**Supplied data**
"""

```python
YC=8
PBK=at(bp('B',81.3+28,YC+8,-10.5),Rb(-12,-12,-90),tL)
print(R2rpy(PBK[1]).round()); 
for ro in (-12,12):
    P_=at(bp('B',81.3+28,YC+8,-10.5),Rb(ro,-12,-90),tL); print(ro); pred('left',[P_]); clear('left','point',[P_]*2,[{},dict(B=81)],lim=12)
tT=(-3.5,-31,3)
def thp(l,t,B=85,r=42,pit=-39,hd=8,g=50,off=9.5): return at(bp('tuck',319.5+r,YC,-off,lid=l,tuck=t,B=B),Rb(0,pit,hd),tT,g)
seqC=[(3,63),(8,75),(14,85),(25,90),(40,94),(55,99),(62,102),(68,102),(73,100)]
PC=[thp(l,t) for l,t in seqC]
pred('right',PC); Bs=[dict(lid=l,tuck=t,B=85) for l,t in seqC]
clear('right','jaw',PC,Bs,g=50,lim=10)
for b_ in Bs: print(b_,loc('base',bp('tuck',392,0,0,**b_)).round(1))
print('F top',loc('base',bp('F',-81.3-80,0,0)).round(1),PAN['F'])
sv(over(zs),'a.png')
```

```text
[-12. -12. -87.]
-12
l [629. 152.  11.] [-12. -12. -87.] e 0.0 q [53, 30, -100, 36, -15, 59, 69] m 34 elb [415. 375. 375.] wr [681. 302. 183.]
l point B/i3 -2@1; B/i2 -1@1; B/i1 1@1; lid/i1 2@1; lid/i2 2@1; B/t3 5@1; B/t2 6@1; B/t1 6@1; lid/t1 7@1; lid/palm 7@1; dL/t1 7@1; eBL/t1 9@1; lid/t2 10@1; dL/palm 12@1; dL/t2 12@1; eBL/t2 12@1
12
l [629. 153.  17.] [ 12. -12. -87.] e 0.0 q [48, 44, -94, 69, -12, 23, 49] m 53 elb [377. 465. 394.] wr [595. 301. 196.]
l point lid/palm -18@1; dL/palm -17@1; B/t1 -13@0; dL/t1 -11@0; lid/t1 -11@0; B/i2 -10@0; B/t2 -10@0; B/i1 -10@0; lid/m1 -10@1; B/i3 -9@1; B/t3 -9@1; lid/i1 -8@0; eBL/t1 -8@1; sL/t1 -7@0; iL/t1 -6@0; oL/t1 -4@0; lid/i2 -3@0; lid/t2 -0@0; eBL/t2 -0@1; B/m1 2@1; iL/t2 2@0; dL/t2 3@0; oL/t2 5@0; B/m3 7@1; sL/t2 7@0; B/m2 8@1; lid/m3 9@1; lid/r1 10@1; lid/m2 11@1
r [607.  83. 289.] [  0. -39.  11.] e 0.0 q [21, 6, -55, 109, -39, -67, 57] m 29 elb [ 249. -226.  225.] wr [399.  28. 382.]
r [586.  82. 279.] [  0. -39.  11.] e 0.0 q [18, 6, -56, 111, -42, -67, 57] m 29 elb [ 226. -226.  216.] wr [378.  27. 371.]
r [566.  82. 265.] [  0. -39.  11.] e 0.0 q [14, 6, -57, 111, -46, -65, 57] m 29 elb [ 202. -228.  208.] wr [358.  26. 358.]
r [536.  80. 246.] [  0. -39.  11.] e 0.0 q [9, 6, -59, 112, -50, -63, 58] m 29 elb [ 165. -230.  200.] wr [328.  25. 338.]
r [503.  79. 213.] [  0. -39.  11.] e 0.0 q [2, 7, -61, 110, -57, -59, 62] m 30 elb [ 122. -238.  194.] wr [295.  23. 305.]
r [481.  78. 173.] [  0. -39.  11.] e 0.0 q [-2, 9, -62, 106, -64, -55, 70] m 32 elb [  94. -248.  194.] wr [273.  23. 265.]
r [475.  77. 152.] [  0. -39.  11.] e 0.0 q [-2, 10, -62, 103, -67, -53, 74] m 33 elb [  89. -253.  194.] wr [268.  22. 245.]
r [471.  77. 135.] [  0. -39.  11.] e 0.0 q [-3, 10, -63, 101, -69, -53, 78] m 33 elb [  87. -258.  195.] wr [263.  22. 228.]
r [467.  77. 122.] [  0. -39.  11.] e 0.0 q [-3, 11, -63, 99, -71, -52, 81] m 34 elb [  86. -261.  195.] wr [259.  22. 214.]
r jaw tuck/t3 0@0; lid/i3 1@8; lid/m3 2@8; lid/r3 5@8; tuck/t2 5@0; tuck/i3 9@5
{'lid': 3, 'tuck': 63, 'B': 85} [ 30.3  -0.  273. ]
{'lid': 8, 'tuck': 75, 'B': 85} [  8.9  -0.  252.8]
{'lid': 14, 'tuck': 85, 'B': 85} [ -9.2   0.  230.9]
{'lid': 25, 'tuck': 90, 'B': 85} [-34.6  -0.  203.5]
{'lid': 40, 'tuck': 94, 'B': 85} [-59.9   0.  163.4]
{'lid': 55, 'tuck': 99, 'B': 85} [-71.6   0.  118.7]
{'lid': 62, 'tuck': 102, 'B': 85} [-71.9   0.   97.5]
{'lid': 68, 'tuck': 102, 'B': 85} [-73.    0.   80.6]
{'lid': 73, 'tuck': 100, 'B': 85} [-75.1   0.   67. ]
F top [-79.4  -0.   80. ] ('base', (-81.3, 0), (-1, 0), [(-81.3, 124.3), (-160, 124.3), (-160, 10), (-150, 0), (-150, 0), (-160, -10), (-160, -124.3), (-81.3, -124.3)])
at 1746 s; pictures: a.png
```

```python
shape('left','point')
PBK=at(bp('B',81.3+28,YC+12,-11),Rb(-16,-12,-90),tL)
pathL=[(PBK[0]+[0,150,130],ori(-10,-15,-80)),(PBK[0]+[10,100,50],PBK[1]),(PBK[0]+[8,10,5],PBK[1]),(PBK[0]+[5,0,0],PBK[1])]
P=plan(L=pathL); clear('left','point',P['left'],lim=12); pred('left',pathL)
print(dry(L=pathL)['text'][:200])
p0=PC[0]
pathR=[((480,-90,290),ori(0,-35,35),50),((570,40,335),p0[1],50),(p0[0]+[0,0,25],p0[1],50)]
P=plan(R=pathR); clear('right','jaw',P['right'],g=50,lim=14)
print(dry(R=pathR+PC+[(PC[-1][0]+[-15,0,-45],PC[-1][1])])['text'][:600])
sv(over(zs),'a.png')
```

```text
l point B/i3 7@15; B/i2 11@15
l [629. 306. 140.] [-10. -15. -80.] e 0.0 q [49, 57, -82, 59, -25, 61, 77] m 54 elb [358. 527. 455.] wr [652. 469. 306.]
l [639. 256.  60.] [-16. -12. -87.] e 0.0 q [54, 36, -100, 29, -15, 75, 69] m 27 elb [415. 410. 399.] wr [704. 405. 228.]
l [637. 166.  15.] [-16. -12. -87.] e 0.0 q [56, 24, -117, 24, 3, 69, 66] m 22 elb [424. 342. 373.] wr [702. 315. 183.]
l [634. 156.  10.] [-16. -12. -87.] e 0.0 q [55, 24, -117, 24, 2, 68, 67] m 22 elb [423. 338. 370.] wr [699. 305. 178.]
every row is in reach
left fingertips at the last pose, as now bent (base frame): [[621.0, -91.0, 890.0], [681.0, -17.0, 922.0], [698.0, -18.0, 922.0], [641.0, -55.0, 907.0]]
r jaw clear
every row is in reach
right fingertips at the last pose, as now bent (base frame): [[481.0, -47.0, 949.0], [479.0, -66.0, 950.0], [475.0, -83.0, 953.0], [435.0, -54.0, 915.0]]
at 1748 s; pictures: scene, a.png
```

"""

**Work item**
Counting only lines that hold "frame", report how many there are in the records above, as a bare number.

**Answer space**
2